Apesar da narrativa recorrente de que o mercado imobiliário enfrenta uma crise estrutural, a realidade é mais técnica. “Majoritariamente, o problema é financeiro. A demanda existe, mas mudou de preço, de localização e de padrão. O choque de juros expôs modelos que só funcionavam com custo de capital baixo”, afirma.
Em outras palavras, não houve um colapso da demanda por imóveis, mas uma ruptura no modelo de financiamento que sustentava muitos projetos. Fundos alavancados, desenvolvedores com estruturas agressivas de dívida e ativos que dependiam de capital barato passaram a sofrer pressão imediata. Em nichos específicos, como lajes corporativas obsoletas em regiões secundárias, há sim um componente estrutural. Mas, no grosso do mercado, o distress vem da desalavancagem forçada, não da falta de interesse pelos ativos.
Um dos maiores equívocos do mercado é confundir desconto com oportunidade. Para Barcellos, o desconto é apenas a porta de entrada. “Ele é importante, mas o maior alfa está em comprar algo mal precificado que pode voltar a ser funcional, não em comprar barato algo estruturalmente inviável.”
O verdadeiro ganho está na capacidade de reposicionar, renegociar a dívida, redesenhar a governança, reorganizar o projeto e devolver viabilidade econômica ao ativo. Comprar barato, por si só, não é tese. Tese é transformar um ativo financeiramente inviável em um ativo funcional.
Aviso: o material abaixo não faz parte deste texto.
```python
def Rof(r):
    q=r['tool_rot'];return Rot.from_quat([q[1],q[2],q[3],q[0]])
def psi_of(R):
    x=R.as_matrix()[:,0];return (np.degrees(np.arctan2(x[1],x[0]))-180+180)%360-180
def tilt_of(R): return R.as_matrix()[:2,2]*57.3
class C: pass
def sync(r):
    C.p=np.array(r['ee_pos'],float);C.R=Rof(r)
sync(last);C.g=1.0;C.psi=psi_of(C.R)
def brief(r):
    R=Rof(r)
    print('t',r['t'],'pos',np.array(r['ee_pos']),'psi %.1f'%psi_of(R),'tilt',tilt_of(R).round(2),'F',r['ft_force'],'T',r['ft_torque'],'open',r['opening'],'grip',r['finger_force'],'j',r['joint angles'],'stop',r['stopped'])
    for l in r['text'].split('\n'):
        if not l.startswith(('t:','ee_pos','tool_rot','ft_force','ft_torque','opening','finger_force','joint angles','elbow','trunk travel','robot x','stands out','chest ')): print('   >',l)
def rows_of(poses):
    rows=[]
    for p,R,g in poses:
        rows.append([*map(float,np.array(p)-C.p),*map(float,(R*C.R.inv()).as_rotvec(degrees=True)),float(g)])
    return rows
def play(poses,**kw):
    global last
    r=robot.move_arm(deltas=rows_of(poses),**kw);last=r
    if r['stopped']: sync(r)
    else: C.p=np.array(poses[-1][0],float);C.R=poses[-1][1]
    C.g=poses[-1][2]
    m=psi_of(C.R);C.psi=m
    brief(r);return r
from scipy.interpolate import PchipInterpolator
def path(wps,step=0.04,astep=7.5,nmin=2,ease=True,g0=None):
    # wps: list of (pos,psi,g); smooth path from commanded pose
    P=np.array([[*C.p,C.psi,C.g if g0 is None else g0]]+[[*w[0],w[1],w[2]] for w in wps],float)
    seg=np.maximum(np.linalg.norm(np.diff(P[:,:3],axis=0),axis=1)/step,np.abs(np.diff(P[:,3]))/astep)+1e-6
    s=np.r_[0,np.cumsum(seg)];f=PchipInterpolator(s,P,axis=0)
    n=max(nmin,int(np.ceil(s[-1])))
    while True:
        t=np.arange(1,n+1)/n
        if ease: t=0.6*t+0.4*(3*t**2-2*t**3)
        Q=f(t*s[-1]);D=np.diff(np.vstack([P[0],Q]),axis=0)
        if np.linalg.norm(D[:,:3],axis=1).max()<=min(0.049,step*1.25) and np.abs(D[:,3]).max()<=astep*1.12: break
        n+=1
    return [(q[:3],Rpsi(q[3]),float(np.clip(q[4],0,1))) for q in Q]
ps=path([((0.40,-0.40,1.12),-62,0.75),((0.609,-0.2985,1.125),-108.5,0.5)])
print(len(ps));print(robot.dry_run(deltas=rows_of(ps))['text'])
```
A linha que separa um grande investimento de um erro caro está na viabilidade de reestruturação:
“Se o problema exige apenas capital, tempo e governança, é oportunidade. Se exige mudança de zoneamento, transformação urbana incerta ou mudança estrutural de comportamento de demanda, vira armadilha”, afirma o diretor.
Outro alerta é ainda mais direto: quando o upside depende mais de crescimento macroeconômico do que de execução micro, o risco explode.
Em outras palavras, se o sucesso do investimento depende do “Brasil melhorar”, e não da capacidade do gestor de operar o ativo, o projeto deixa de ser distressed e passa a ser especulativo.
O Brasil não está isolado nesse movimento. Os Estados Unidos passaram por um processo semelhante nos últimos dois anos, com alta de juros pressionando o crédito imobiliário e reprecificando ativos. A diferença é estrutural.
Lá, há mais liquidez para saída. Aqui, menos.
“O Brasil tem menos alavancagem sistêmica, mas também menos liquidez de saída. Aqui, o erro custa menos dinheiro do que nos EUA, mas custa muito mais tempo.”
O ciclo de juros altos também mudou o jeito como os investidores avaliam ativos. Projeções longas e otimistas perderam espaço. Entraram em cena: cobertura real de fluxo de caixa, estrutura de capital, força das garantias e resiliência do projeto sem crescimento agressivo.
Para o futuro próximo, a leitura é clara. “2026 ainda será um ano de descoberta, mas as oportunidades vão migrar dos ativos obviamente estressados para situações mais complexas, híbridas, onde o valor está na engenharia financeira e na governança.”
O distressed brasileiro entra em uma nova fase. Menos sobre comprar prédios problemáticos. Mais sobre corrigir estruturas financeiras equivocadas. O valor não estará no imóvel quebrado, mas no imóvel certo preso à estrutura errada.